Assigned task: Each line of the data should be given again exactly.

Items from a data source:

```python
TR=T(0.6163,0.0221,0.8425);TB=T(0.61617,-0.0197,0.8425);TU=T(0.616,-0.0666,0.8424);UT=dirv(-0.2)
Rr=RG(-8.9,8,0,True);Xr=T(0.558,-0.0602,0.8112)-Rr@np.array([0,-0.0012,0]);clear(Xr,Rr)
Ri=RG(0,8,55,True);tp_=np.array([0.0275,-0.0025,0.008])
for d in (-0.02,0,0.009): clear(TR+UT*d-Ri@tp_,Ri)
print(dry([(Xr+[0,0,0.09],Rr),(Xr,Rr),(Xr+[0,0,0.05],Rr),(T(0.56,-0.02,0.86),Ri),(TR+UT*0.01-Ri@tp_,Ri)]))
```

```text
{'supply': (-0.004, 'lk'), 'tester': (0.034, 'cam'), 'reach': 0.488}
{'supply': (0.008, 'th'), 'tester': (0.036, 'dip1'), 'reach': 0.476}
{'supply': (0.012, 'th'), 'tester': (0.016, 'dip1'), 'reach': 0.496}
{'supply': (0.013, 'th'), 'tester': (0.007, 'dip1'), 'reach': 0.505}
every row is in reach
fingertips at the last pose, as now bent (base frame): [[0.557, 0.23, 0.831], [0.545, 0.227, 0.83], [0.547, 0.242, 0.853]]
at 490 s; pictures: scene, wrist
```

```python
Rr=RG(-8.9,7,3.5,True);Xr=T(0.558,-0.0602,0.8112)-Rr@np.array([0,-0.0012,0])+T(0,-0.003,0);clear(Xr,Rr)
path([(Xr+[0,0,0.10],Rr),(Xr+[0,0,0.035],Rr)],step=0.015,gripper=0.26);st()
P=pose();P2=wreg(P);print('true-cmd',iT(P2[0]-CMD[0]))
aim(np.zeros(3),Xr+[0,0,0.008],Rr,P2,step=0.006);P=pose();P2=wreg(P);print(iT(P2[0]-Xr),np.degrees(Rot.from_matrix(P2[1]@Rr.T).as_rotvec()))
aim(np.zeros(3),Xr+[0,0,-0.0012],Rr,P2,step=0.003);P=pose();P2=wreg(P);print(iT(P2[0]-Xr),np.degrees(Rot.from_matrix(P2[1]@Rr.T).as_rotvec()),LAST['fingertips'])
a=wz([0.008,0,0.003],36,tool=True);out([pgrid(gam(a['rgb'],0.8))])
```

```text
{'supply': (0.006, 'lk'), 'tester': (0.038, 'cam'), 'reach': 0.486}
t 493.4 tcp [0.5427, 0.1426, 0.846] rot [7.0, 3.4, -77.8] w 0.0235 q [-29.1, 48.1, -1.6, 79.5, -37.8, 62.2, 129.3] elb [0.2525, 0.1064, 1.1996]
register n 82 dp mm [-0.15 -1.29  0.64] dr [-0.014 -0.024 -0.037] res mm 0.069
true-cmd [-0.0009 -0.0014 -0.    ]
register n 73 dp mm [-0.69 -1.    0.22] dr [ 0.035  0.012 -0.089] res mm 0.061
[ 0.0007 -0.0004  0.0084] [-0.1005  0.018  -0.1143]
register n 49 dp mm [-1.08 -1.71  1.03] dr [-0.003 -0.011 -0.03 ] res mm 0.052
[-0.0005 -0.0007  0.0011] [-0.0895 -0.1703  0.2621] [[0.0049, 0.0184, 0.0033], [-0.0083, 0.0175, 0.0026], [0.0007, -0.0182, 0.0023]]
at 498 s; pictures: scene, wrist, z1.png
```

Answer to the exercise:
```python
TR=T(0.6163,0.0221,0.8425);TB=T(0.61617,-0.0197,0.8425);TU=T(0.616,-0.0666,0.8424);UT=dirv(-0.2)
Rr=RG(-8.9,8,0,True);Xr=T(0.558,-0.0602,0.8112)-Rr@np.array([0,-0.0012,0]);clear(Xr,Rr)
Ri=RG(0,8,55,True);tp_=np.array([0.0275,-0.0025,0.008])
for d in (-0.02,0,0.009): clear(TR+UT*d-Ri@tp_,Ri)
print(dry([(Xr+[0,0,0.09],Rr),(Xr,Rr),(Xr+[0,0,0.05],Rr),(T(0.56,-0.02,0.86),Ri),(TR+UT*0.01-Ri@tp_,Ri)]))
```

```text
{'supply': (-0.004, 'lk'), 'tester': (0.034, 'cam'), 'reach': 0.488}
{'supply': (0.008, 'th'), 'tester': (0.036, 'dip1'), 'reach': 0.476}
{'supply': (0.012, 'th'), 'tester': (0.016, 'dip1'), 'reach': 0.496}
{'supply': (0.013, 'th'), 'tester': (0.007, 'dip1'), 'reach': 0.505}
every row is in reach
fingertips at the last pose, as now bent (base frame): [[0.557, 0.23, 0.831], [0.545, 0.227, 0.83], [0.547, 0.242, 0.853]]
at 490 s; pictures: scene, wrist
```

```python
Rr=RG(-8.9,7,3.5,True);Xr=T(0.558,-0.0602,0.8112)-Rr@np.array([0,-0.0012,0])+T(0,-0.003,0);clear(Xr,Rr)
path([(Xr+[0,0,0.10],Rr),(Xr+[0,0,0.035],Rr)],step=0.015,gripper=0.26);st()
P=pose();P2=wreg(P);print('true-cmd',iT(P2[0]-CMD[0]))
aim(np.zeros(3),Xr+[0,0,0.008],Rr,P2,step=0.006);P=pose();P2=wreg(P);print(iT(P2[0]-Xr),np.degrees(Rot.from_matrix(P2[1]@Rr.T).as_rotvec()))
aim(np.zeros(3),Xr+[0,0,-0.0012],Rr,P2,step=0.003);P=pose();P2=wreg(P);print(iT(P2[0]-Xr),np.degrees(Rot.from_matrix(P2[1]@Rr.T).as_rotvec()),LAST['fingertips'])
a=wz([0.008,0,0.003],36,tool=True);out([pgrid(gam(a['rgb'],0.8))])
```

```text
{'supply': (0.006, 'lk'), 'tester': (0.038, 'cam'), 'reach': 0.486}
t 493.4 tcp [0.5427, 0.1426, 0.846] rot [7.0, 3.4, -77.8] w 0.0235 q [-29.1, 48.1, -1.6, 79.5, -37.8, 62.2, 129.3] elb [0.2525, 0.1064, 1.1996]
register n 82 dp mm [-0.15 -1.29  0.64] dr [-0.014 -0.024 -0.037] res mm 0.069
true-cmd [-0.0009 -0.0014 -0.    ]
register n 73 dp mm [-0.69 -1.    0.22] dr [ 0.035  0.012 -0.089] res mm 0.061
[ 0.0007 -0.0004  0.0084] [-0.1005  0.018  -0.1143]
register n 49 dp mm [-1.08 -1.71  1.03] dr [-0.003 -0.011 -0.03 ] res mm 0.052
[-0.0005 -0.0007  0.0011] [-0.0895 -0.1703  0.2621] [[0.0049, 0.0184, 0.0033], [-0.0083, 0.0175, 0.0026], [0.0007, -0.0182, 0.0023]]
at 498 s; pictures: scene, wrist, z1.png
```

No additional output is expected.